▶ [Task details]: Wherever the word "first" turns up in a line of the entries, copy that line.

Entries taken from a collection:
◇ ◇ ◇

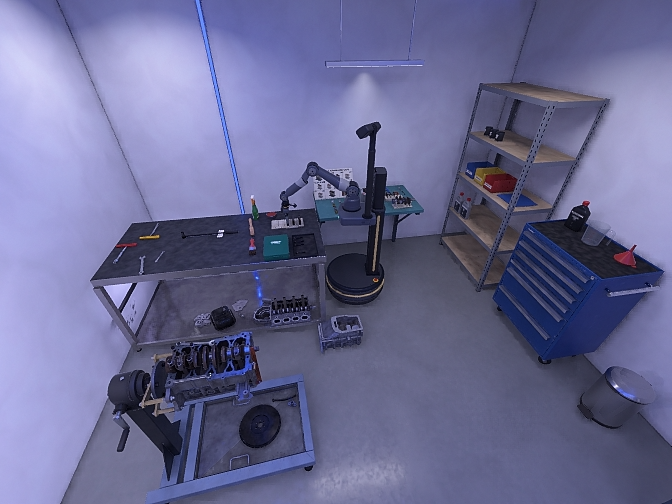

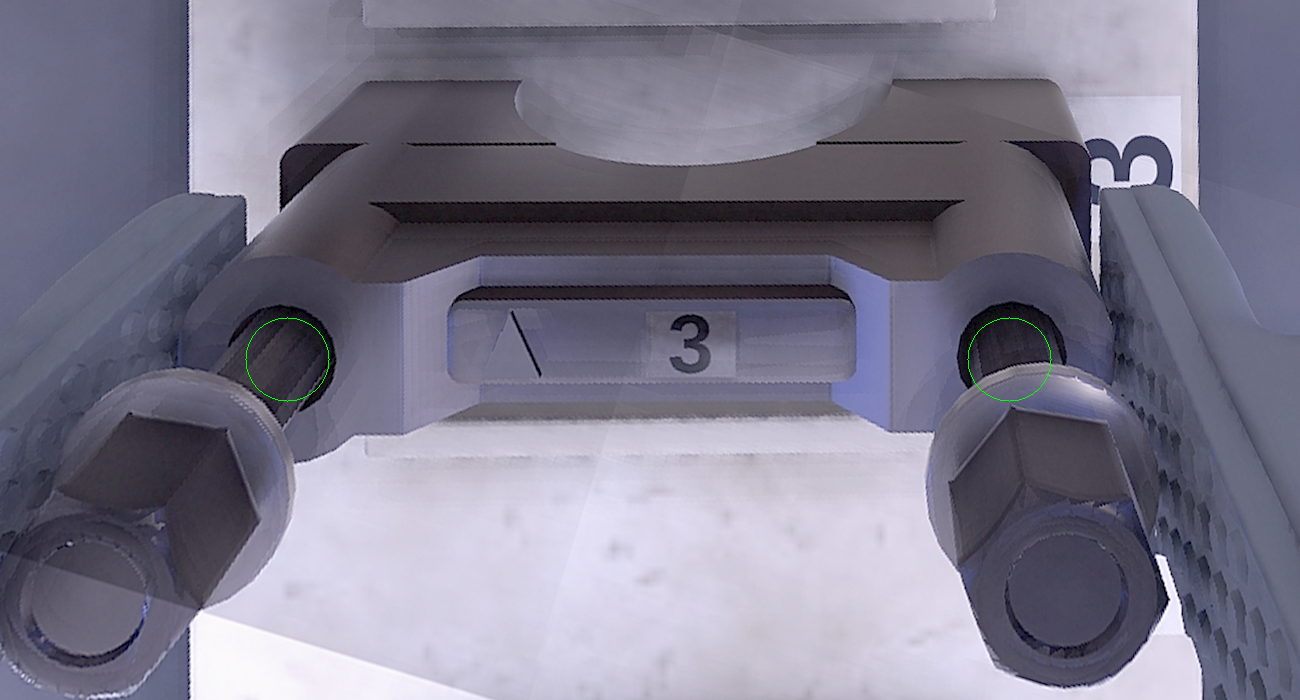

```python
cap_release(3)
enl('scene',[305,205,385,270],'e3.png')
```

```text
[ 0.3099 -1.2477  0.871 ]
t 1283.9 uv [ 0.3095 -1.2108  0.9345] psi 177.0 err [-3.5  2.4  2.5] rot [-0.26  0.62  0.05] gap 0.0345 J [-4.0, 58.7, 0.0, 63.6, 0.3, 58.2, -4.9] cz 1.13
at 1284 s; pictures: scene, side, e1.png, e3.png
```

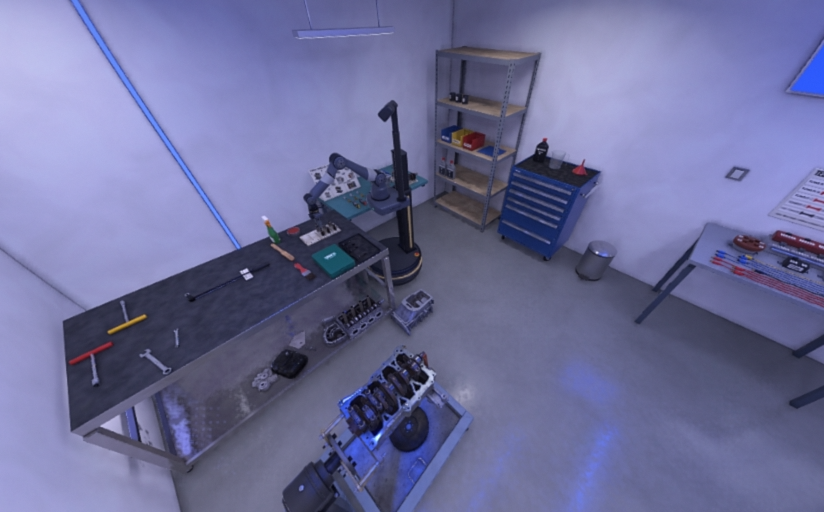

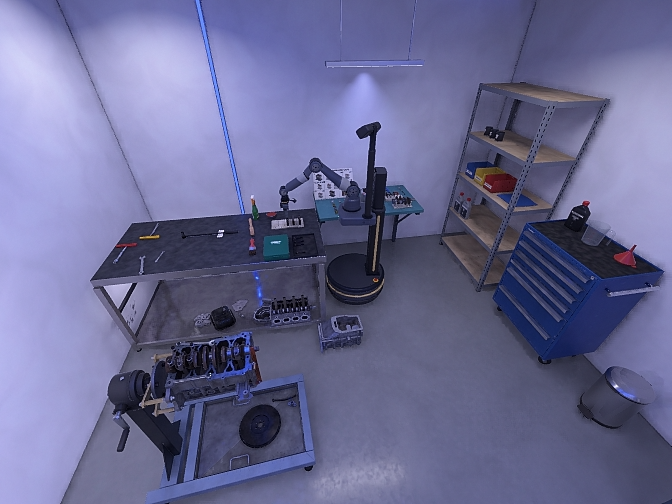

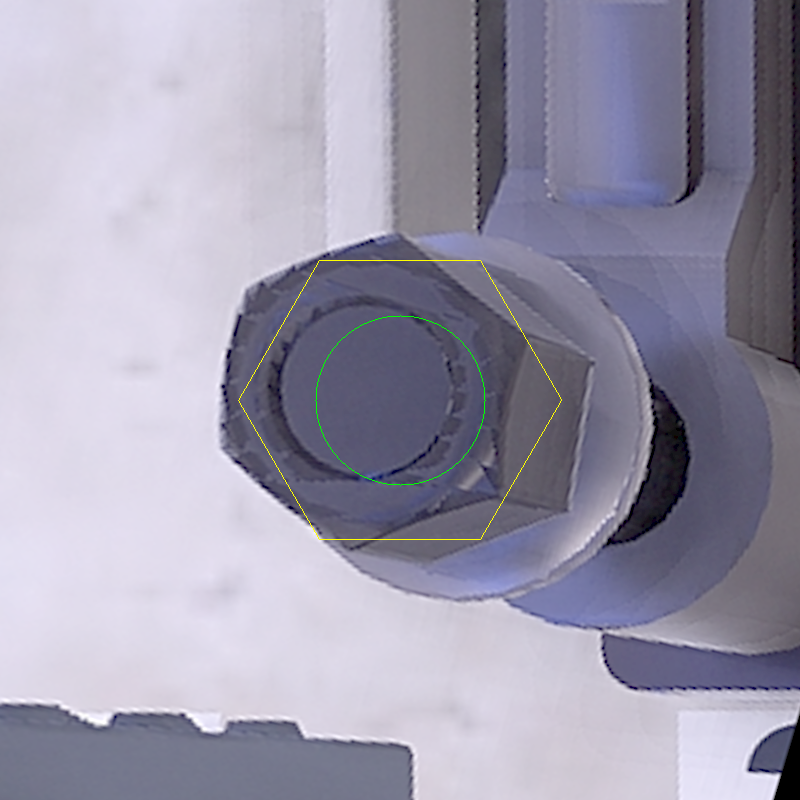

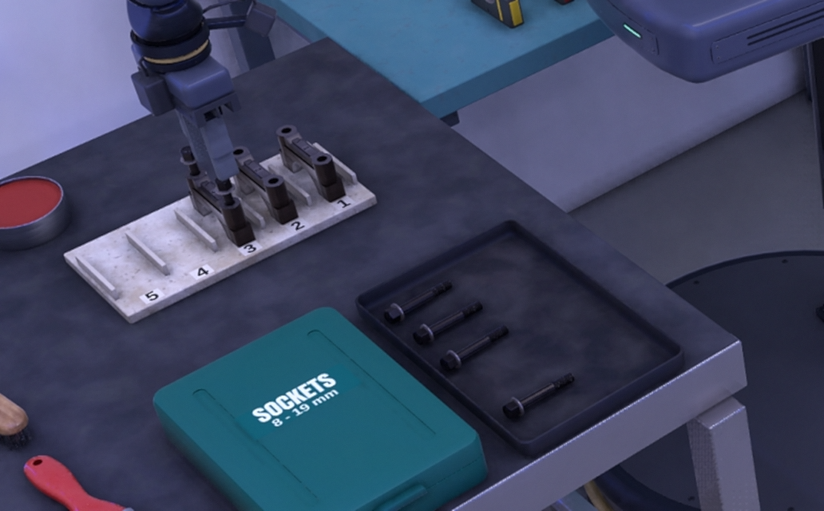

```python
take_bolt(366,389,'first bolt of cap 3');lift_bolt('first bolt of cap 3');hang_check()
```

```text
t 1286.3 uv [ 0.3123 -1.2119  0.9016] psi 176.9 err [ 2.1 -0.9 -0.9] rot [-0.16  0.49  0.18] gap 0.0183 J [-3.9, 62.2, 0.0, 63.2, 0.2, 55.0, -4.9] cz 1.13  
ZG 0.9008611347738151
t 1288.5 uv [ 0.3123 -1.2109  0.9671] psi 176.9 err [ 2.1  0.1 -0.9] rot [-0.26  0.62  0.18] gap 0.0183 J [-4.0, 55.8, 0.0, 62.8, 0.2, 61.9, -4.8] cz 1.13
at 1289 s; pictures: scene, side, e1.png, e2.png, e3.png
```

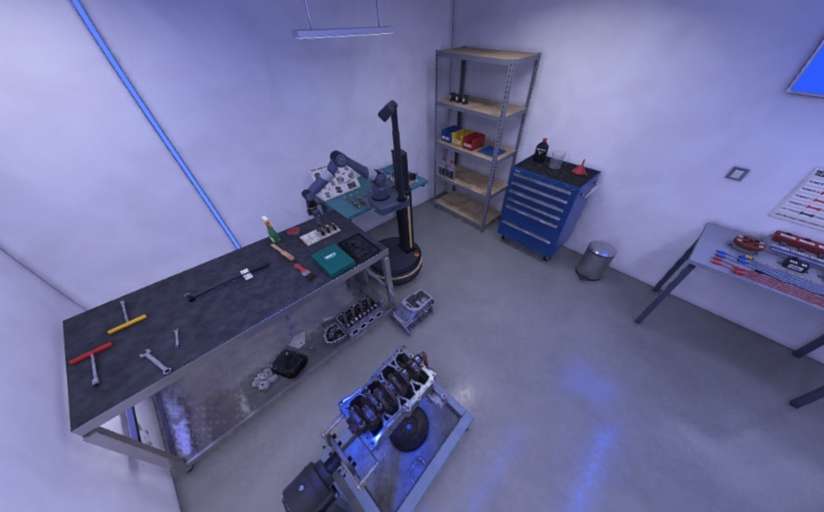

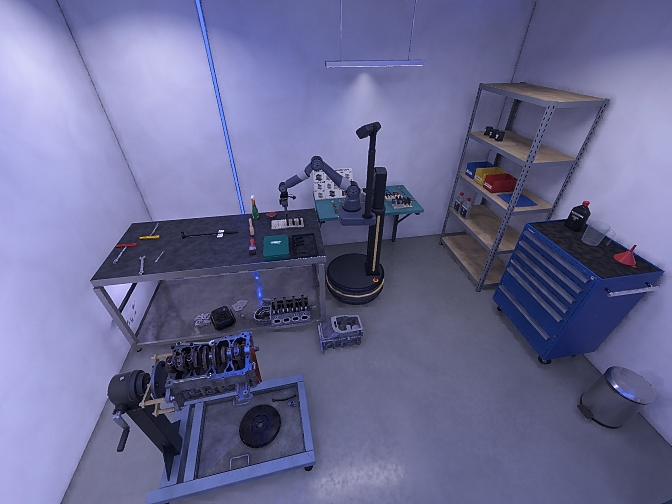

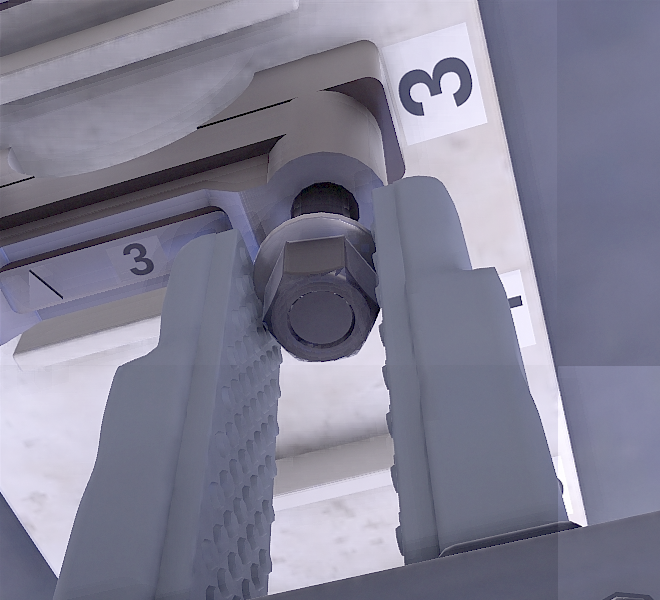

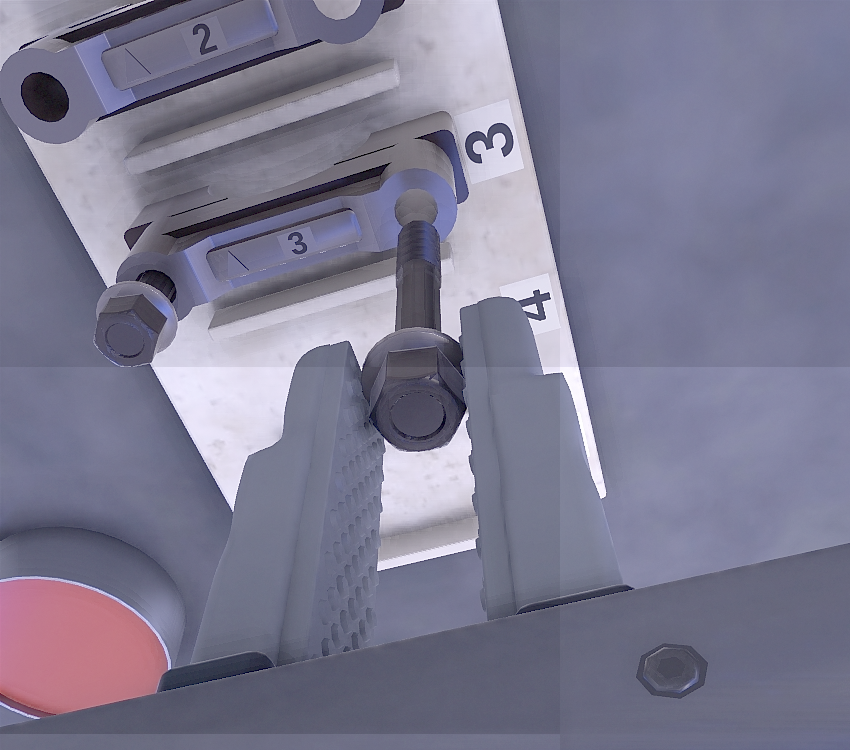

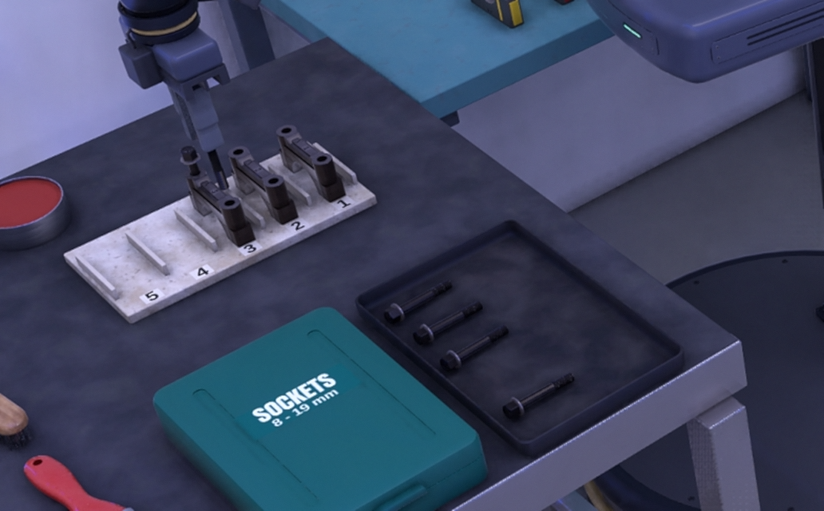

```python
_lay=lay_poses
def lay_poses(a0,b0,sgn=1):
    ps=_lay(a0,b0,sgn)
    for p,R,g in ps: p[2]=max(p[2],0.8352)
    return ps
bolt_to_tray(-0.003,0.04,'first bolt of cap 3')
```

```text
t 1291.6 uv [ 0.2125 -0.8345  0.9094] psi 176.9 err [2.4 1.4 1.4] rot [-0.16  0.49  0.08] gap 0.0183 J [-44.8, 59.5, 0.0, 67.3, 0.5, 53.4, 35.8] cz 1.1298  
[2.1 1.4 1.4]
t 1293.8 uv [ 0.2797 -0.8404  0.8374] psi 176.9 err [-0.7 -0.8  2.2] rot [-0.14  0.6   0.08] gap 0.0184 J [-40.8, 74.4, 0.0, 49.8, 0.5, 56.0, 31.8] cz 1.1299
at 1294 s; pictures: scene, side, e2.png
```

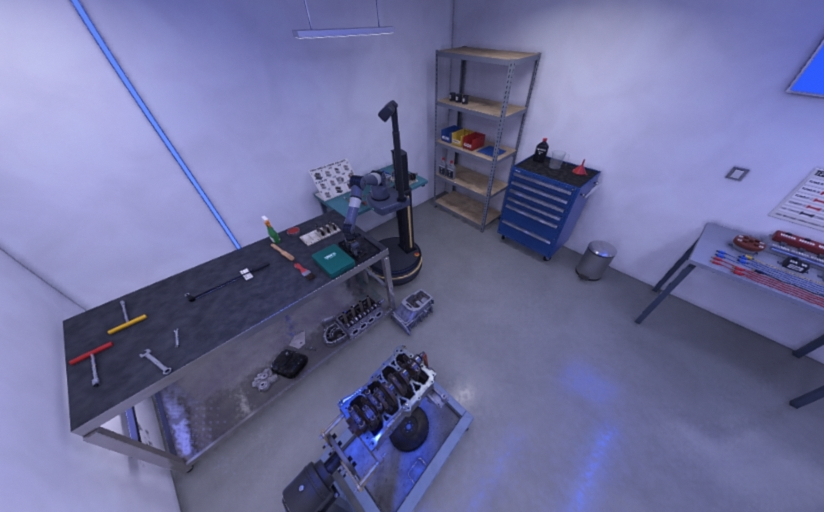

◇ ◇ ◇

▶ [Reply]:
take_bolt(366,389,'first bolt of cap 3');lift_bolt('first bolt of cap 3');hang_check()
bolt_to_tray(-0.003,0.04,'first bolt of cap 3')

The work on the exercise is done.